Tombe, with the University of Calgary, said the report could launch a multi-year political and legal battle over how a province can leave the CPP, what it gets and what the effect would be on other provinces.
“The CPP’s assets this year are pegged at $530 billion, a pretty significant amount of funds at stake,” said Tombe.
The report is being done by Lifeworks, formerly known as Morneau Shepell, which helps companies with employee and family assistance plans, absence management, pension benefits administration and retirement planning.
Smith has said regardless of the report’s conclusions, Albertans would have the final say in a referendum.
Both Smith and her predecessor, Jason Kenney, have extolled the potential of a go-it-alone program, given Alberta’s wealth and comparatively young population.
The issue has waxed and waned for the last two decades amid concerns Alberta puts in far more than it gets out and may benefit from a stand-alone benefit program such as in Quebec.
The UCP government began studying the Alberta option in earnest in June 2020 under Kenney. Later that year, the outside consultant was hired to study the benefits and drawbacks.
In March 2021, Kenney said work on the report was almost done and his government was just weeks away from announcing next steps. The report never materialized.
In February, Smith’s office said the report was being updated to reflect new figures on the CPP.
Should it take steps to exit the CPP, Alberta would be charting new territory given that Quebec did not exit the plan, but rather didn’t join it when the CPP was created.
The pension plan is part of a suite of measures championed by the UCP to carve out some space between Alberta and the federal government.

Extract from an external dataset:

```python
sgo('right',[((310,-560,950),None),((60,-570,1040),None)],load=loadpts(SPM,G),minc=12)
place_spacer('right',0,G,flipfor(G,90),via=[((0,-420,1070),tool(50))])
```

Other potential measures include a provincial police force and a separate revenue collection agency.
The provincial police force idea was spelled out in mandate letters to ministers when Smith first took office late last year, but disappeared from the revised mandate letters when she reshuffled her cabinet after winning the May 29 provincial election.
Last month, Justice Minister Mickey Amery said the provincial police force idea is not dead and said his department would continue to consult with Albertans on where they want to go with policing.